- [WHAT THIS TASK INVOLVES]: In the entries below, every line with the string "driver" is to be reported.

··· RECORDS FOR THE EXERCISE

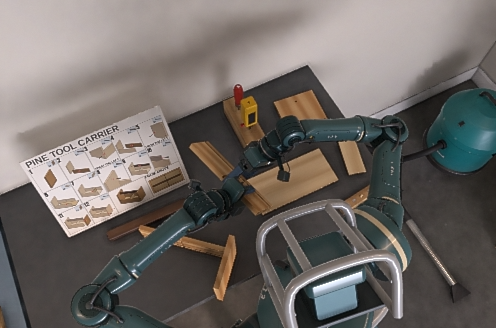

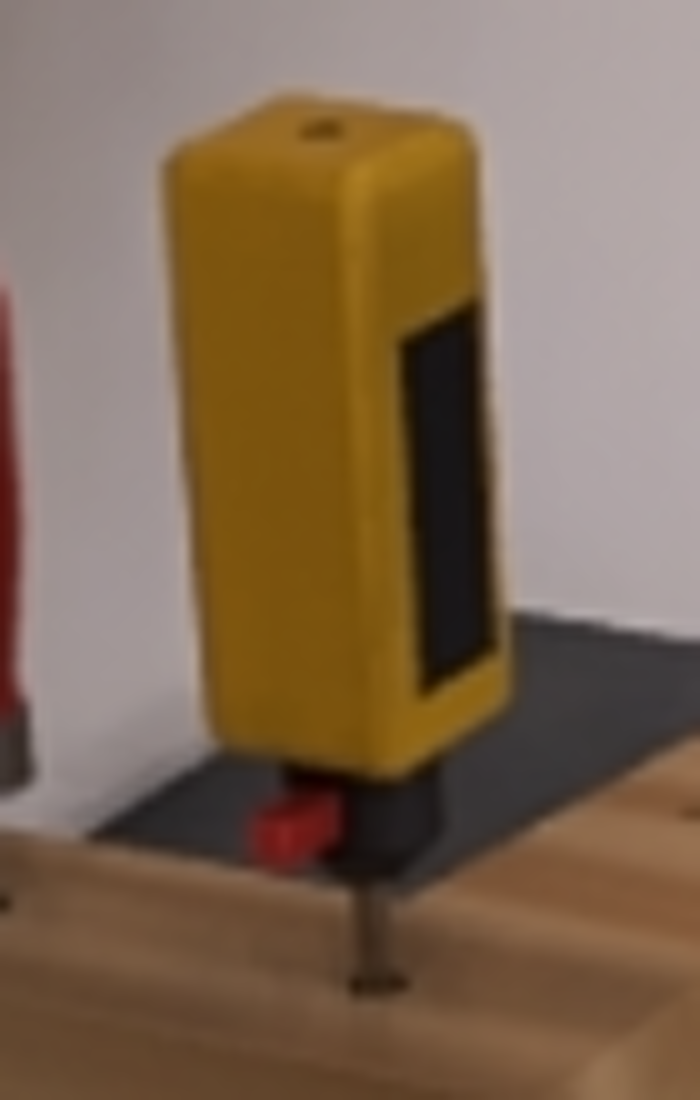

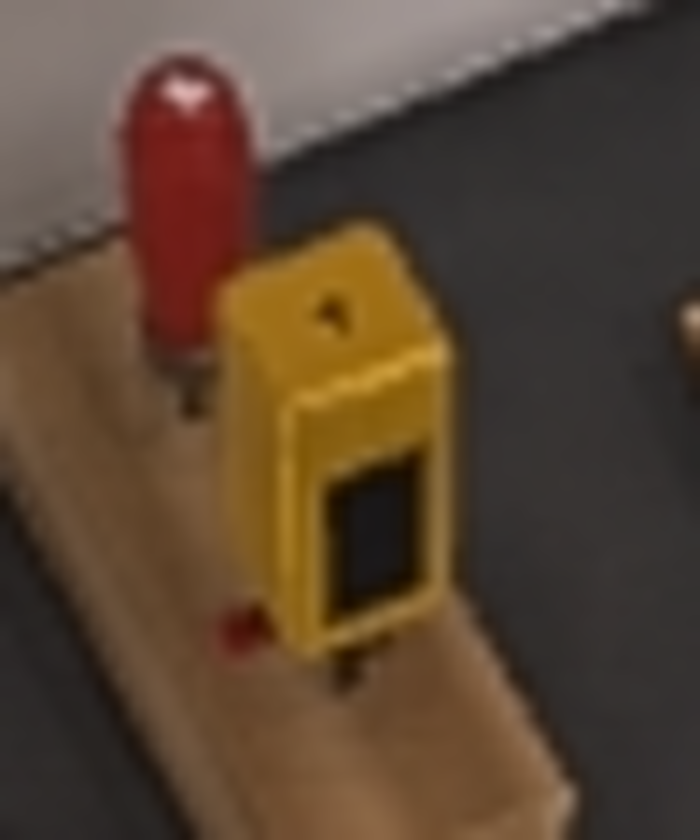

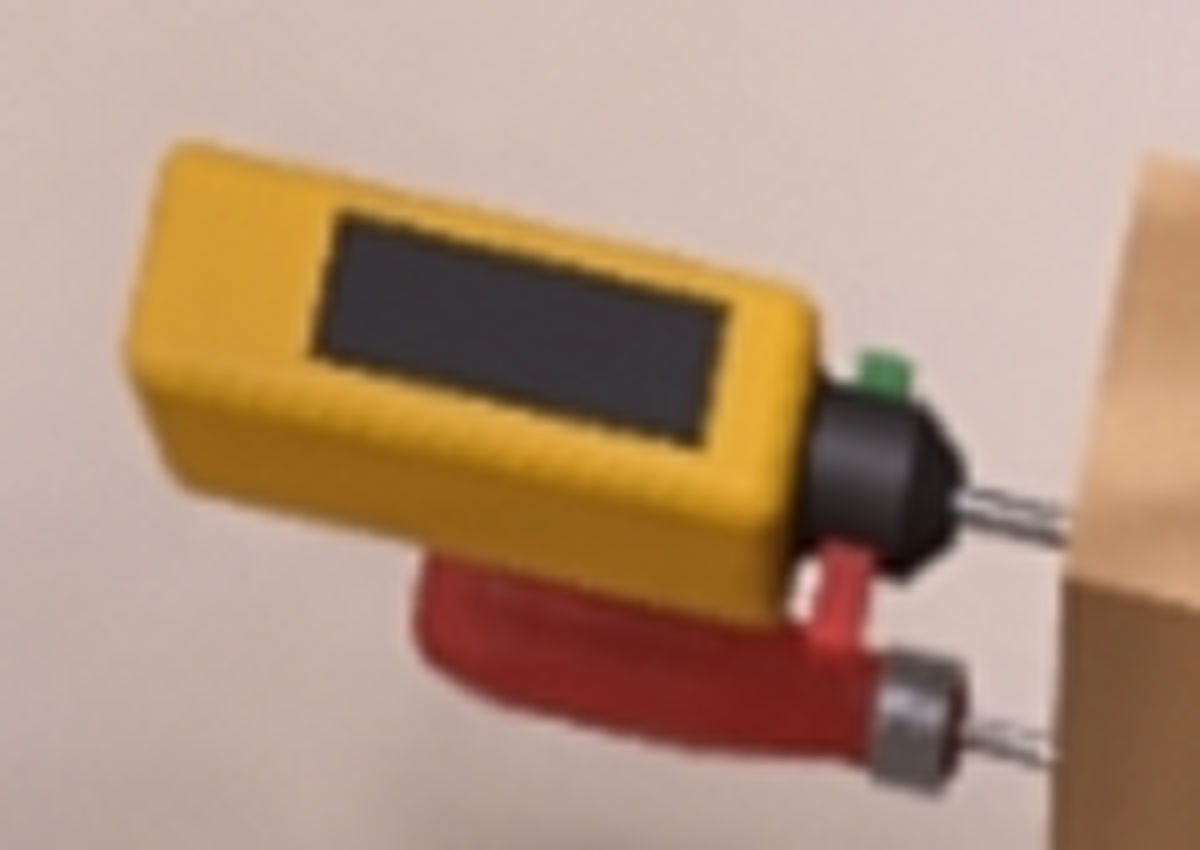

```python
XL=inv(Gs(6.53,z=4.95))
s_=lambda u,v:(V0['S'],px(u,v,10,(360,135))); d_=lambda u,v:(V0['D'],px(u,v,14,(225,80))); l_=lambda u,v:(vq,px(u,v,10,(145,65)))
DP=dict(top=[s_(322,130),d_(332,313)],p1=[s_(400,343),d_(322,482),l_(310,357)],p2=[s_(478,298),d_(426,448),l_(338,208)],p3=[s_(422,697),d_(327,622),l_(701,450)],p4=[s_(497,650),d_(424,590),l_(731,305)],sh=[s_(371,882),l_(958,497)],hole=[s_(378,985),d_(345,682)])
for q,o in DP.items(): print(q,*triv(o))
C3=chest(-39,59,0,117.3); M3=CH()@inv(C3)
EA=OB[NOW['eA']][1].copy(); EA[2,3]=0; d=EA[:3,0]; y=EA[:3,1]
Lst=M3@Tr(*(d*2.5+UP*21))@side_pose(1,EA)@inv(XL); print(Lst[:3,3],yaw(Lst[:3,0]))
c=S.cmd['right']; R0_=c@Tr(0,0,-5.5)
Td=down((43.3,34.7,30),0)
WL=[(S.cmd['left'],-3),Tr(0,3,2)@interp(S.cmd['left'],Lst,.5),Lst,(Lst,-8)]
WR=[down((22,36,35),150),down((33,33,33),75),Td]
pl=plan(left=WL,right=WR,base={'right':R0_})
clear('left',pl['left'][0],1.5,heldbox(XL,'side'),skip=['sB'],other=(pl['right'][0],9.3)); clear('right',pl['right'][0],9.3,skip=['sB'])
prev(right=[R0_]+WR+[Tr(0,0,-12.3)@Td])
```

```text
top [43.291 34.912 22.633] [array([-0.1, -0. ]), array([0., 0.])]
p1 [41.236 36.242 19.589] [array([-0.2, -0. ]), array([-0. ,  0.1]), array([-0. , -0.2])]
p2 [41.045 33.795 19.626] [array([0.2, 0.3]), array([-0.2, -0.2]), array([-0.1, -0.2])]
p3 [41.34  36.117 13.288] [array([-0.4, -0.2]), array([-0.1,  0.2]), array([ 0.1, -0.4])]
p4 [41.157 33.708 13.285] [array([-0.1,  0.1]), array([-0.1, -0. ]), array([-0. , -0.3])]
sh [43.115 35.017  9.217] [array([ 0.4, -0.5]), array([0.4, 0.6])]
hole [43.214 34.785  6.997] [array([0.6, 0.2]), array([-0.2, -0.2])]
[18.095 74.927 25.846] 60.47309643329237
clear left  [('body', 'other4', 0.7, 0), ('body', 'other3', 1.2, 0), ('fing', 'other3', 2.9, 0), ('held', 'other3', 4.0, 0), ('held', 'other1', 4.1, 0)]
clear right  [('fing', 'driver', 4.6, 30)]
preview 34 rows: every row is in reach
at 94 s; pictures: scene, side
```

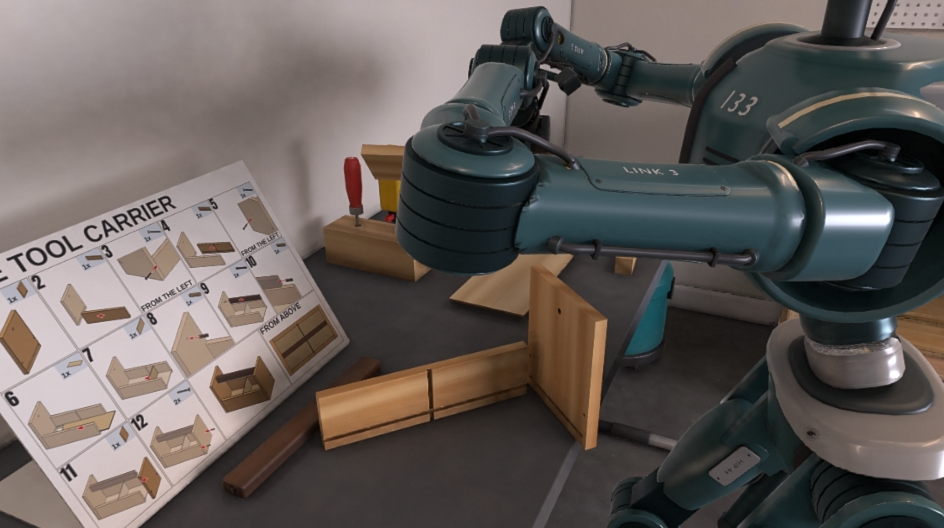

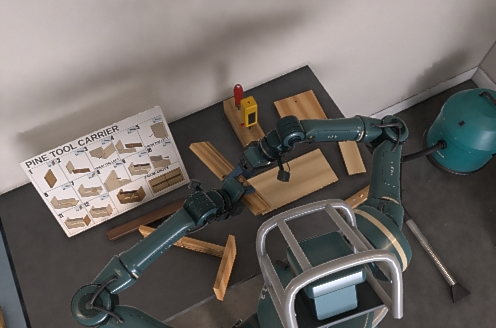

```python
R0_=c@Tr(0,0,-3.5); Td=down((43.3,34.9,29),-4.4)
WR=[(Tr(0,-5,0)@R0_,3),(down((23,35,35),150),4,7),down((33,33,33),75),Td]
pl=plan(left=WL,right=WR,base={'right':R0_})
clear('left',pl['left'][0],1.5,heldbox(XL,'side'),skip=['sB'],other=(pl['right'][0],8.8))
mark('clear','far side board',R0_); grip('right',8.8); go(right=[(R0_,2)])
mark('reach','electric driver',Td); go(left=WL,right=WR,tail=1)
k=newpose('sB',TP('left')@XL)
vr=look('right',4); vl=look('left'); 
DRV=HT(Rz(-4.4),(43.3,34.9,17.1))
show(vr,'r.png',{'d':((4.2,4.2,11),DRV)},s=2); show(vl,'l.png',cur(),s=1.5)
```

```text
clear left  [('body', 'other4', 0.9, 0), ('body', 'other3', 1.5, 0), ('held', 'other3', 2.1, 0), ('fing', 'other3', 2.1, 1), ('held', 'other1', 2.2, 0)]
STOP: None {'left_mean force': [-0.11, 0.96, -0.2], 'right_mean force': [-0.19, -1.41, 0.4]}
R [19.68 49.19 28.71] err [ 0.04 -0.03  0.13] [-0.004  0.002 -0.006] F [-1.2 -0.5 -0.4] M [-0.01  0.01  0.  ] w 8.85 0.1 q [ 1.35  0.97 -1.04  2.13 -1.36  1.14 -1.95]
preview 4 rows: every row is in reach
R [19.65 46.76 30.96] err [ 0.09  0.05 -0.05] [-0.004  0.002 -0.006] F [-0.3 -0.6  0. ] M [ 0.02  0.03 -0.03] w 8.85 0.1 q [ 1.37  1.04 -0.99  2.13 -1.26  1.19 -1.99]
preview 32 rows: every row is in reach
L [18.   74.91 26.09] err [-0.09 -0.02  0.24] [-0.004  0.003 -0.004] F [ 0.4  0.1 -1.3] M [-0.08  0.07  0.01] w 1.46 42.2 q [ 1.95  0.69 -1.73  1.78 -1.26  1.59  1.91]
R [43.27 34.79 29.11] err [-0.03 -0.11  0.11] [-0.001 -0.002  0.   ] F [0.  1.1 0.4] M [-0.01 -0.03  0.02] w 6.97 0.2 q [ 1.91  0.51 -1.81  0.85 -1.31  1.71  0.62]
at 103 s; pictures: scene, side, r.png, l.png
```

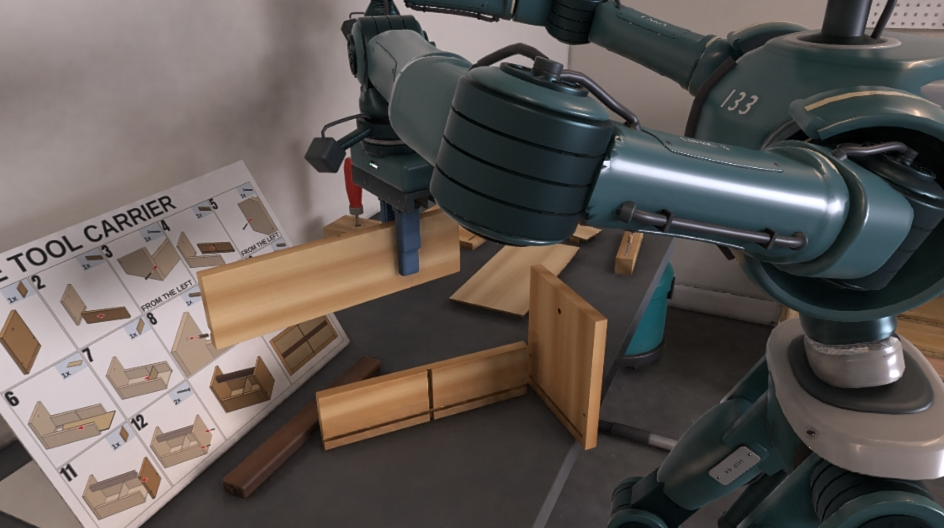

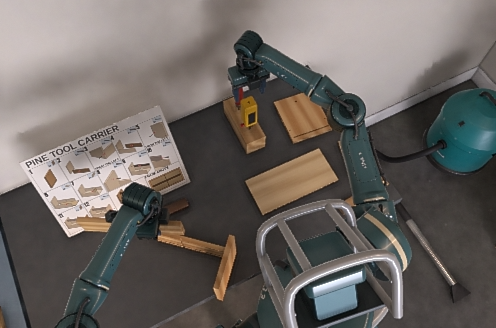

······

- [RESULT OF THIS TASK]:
clear right  [('fing', 'driver', 4.6, 30)]
mark('reach','electric driver',Td); go(left=WL,right=WR,tail=1)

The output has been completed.